Clarisa se sonó la nariz y restregó su carita contra el pecho de Serafín, mientras sus cabellos húmedos se adherían a la piel del hombre, provocando una sensación de frescura y cosquillas.

Serafín, con los labios apenas fruncidos, soltó: "Deja de hacerte la dulce, ¡no sirve! ¿Quieres que te recuerde una por una tus últimas andanzas?"

Clarisa, abrazándose a la cintura de Serafín, sentía cómo el calor del hombre se filtraba hacia ella en ondas tranquilizadoras.

Con los ojos llorosos por el calor, dijo: "No quiero hablar..."

A medida que su cuerpo se calentaba, comenzaba a sentir un frío extremo que la había pasado desapercibido.

Clarisa se acurrucaba más en los brazos de Serafín, abrazándolo más fuerte, mientras él la miraba desde la profundidad de sus ojos oscuros, sin preguntar más.

El cuerpo de Serafín era como una gran estufa, que no solo no perdía calor con Clarisa, sino que parecía incluso calentarse más.

Ella, acostada en sus brazos, poco a poco dejó de temblar, sintiéndose tan cómoda como si estuviera en el vientre materno. Cerró los ojos, y el cansancio tras el pánico y la tensión la invadieron.

"Clarisa, ¡atrévete a dormirte para ver!", la retó Serafín.

No había explicado nada y pretendía zafarse durmiendo. ¡Quién la había malacostumbrado!

Serafín la empujó suavemente, y Clarisa levantó la cabeza para mirarlo, curvando sus cejas y ojos.

"Sefy, te pareces tanto a alguien."

Algo le vino a la mente a Serafín, su mirada se volvió sombría y su voz tensa.

"¿A quién?"

Clarisa esbozó una sonrisa, "A una mamá pájaro..."

Probablemente su respuesta fue tan inesperada que Serafín se quedó callado por un momento, sus labios se curvaron en una mueca de impaciencia contenida.

"¿Una mamá pájaro es una persona?"

¿Qué diablos era una mamá pájaro? Al final de cuentas, ¿no era un animal?

Él sospechaba que ella lo estaba insinuando como un ser menos que humano, y con una risa fría, soltó a la mujer de sus brazos, "¡Suéltame! Vete para allá."

Clarisa sonrió con amargura, sintiendo su mirada acuosa.

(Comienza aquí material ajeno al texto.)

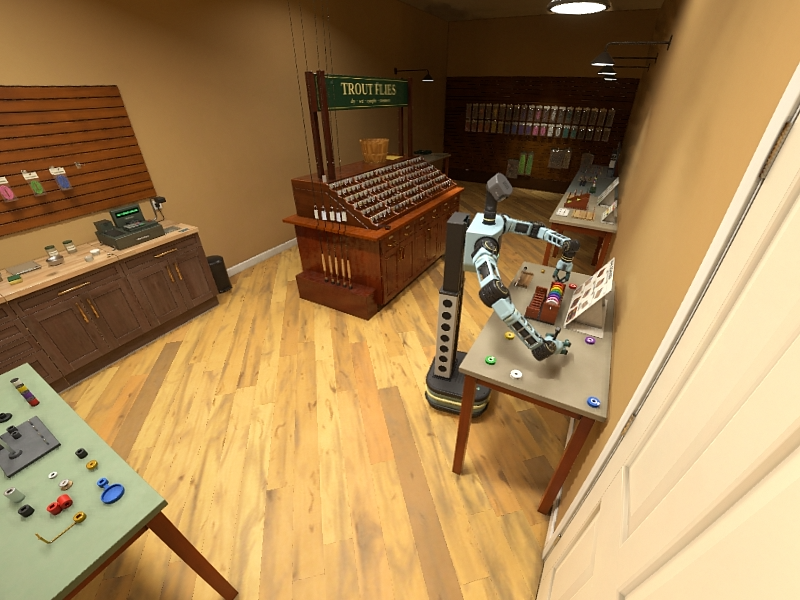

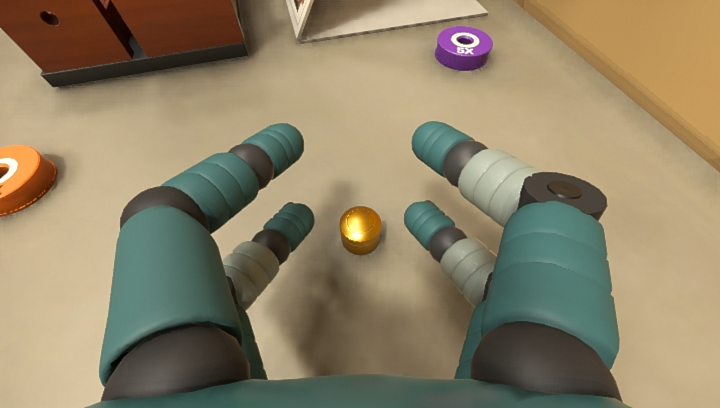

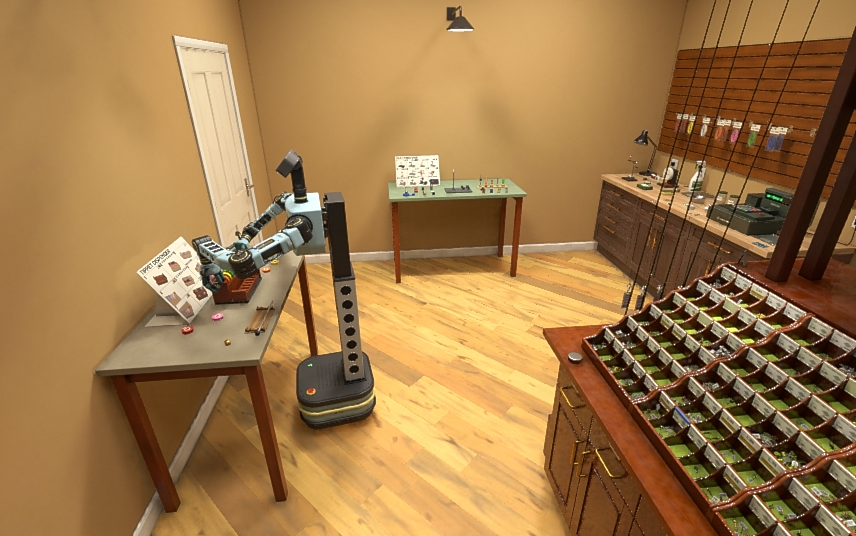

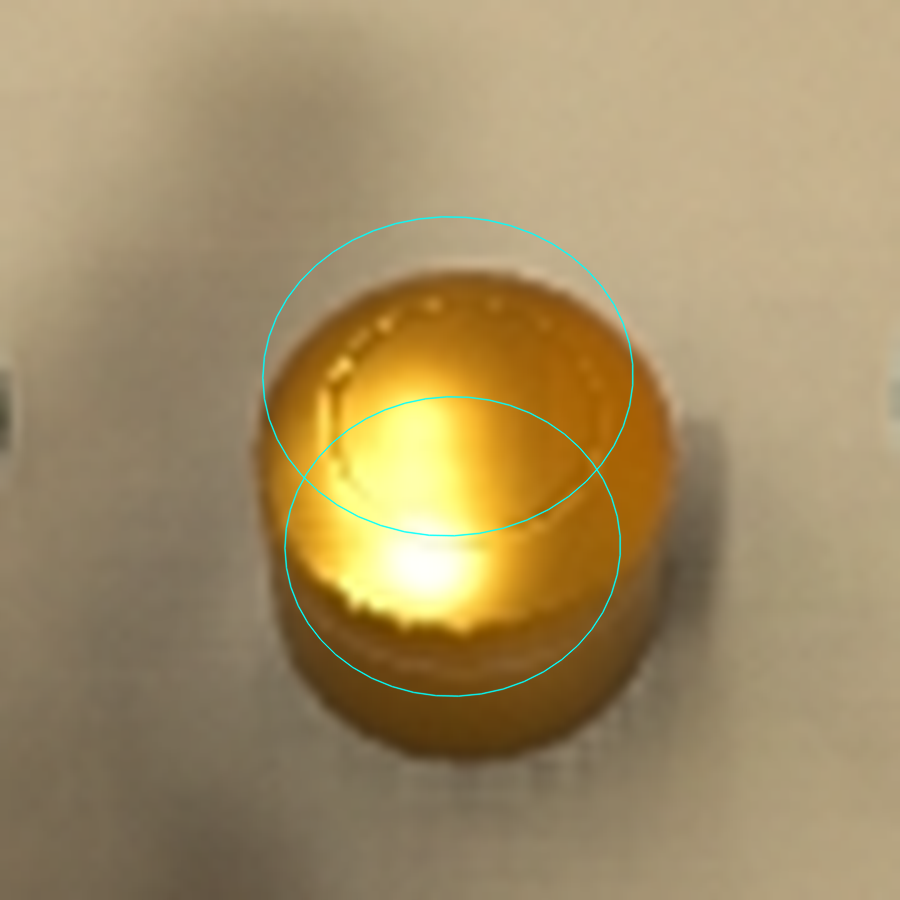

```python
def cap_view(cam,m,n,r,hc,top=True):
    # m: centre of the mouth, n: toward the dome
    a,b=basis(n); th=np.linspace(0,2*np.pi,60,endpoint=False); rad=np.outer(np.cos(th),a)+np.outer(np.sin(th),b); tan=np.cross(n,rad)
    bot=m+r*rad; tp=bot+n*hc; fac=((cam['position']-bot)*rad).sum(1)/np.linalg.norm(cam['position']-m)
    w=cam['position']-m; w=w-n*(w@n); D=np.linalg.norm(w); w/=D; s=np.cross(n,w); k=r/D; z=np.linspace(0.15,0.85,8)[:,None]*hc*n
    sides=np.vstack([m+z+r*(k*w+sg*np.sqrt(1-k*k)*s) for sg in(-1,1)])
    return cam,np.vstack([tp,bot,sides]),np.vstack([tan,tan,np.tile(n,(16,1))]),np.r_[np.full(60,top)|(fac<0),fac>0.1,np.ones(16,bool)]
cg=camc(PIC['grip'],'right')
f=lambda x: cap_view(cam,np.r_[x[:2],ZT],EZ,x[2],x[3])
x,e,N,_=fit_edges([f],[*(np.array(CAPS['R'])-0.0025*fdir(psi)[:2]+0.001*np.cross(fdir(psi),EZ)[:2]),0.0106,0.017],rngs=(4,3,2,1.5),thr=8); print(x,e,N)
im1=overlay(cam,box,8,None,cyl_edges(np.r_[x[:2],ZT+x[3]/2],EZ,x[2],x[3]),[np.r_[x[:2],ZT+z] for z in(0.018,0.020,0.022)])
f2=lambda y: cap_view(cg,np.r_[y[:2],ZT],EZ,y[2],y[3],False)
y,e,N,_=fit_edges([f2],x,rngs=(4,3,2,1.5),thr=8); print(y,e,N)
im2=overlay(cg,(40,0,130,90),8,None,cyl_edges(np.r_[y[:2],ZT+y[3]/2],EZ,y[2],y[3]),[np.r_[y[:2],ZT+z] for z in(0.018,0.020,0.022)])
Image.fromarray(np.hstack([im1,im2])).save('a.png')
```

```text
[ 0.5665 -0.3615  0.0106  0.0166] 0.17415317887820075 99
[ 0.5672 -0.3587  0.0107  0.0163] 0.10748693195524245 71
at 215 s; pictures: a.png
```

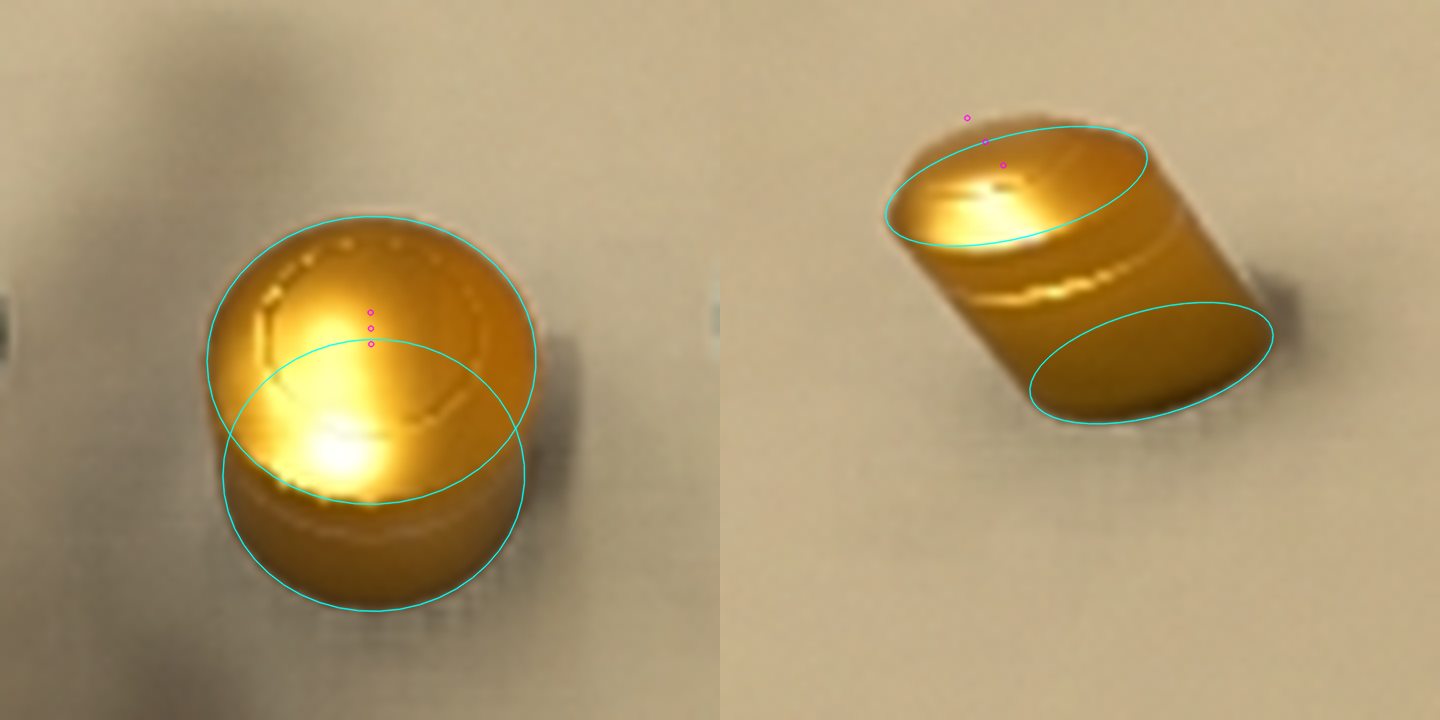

A veces realmente pensaba que Serafín era como su mamá pájaro, porque aquel año la había llevado a casa, a salvo del viento y la nieve, como un polluelo que se aferra a él después de romper el cascarón, enredándolo en su cuidado y protección.

Al igual que ahora, cuando usó su cuerpo para calentarla, lo hizo con tanta naturalidad, como un instinto grabado en sus huesos y sangre.

Pero él no era su mamá pájaro y no tenía ninguna obligación con ella, siempre había sido injusto para él.

¿Sería posible que el día en que se deshiciera de su complejo de polluelo, dejara de amarlo?

"Está bien, me voy para el otro lado."

Clarisa soltó su agarre y se fue hacia el otro lado de la cama. No se había alejado mucho cuando Serafín la atrajo de vuelta por la cintura.

Inclinándose, tomó la botella de whisky de la mesita de noche, empujó la tapa con el pulgar y tomó un trago antes de bajar la cabeza para tapar los labios de Clarisa.